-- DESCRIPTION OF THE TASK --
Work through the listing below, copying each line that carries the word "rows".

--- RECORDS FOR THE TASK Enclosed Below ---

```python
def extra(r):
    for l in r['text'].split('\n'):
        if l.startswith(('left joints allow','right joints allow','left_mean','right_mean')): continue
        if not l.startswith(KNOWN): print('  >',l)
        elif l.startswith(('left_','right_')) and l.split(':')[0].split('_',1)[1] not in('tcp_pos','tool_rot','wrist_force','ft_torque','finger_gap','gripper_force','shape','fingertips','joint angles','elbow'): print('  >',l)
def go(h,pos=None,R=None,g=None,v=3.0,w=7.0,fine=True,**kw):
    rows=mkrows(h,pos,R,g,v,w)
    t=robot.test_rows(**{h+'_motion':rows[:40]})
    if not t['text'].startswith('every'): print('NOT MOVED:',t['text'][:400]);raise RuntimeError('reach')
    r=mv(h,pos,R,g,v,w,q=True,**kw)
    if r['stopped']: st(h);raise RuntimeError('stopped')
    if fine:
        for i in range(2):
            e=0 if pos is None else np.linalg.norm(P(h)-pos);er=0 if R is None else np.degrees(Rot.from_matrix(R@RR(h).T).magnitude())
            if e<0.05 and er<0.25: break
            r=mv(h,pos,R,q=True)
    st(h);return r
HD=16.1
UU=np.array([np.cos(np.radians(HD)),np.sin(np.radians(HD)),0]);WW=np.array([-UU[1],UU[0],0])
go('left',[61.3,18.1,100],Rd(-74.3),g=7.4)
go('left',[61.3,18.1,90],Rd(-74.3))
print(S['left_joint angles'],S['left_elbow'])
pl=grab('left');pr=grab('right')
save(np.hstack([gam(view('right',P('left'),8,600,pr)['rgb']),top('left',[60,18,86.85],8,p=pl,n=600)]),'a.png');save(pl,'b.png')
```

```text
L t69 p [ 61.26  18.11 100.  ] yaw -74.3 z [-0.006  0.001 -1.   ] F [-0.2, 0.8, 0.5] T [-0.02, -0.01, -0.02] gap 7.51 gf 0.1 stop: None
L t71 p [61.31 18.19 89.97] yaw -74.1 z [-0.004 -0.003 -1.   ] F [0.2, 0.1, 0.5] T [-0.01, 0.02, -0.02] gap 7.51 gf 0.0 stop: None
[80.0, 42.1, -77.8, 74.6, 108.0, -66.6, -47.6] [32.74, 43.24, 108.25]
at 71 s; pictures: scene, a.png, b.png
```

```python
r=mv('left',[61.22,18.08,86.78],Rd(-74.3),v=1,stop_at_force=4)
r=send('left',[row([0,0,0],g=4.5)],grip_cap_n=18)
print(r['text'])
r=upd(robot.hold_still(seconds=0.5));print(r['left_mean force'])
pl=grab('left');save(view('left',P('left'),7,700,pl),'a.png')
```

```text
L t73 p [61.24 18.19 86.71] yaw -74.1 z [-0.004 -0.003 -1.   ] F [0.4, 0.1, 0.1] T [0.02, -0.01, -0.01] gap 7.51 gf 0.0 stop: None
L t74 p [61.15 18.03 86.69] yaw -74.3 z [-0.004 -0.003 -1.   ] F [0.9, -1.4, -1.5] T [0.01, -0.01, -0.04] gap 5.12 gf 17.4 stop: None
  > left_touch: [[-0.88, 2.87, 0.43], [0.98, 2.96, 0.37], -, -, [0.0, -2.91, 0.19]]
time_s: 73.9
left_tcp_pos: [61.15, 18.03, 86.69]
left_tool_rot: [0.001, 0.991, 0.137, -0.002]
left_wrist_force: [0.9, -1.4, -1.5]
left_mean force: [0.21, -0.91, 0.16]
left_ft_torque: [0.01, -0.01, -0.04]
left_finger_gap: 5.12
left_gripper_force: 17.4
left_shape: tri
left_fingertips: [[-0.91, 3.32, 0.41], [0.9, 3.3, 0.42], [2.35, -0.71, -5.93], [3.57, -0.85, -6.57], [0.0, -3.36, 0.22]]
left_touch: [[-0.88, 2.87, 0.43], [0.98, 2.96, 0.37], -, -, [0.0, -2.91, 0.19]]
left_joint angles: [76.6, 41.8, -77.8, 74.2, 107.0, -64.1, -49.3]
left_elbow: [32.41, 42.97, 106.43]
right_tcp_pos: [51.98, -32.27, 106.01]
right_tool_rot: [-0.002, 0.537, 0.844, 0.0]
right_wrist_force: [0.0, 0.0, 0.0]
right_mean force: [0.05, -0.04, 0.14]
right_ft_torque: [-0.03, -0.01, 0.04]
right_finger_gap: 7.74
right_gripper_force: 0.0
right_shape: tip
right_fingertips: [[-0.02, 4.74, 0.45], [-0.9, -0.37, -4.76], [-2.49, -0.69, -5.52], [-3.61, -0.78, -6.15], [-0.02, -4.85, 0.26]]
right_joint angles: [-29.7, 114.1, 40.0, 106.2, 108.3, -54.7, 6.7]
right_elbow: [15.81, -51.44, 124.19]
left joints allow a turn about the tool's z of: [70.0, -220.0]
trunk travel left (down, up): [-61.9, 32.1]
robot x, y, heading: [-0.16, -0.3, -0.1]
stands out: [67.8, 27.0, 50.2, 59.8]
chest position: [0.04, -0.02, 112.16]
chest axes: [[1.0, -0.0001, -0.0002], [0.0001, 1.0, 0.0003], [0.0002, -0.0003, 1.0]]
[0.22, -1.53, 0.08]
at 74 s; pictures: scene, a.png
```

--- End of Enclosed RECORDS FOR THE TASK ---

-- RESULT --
    rows=mkrows(h,pos,R,g,v,w)
    t=robot.test_rows(**{h+'_motion':rows[:40]})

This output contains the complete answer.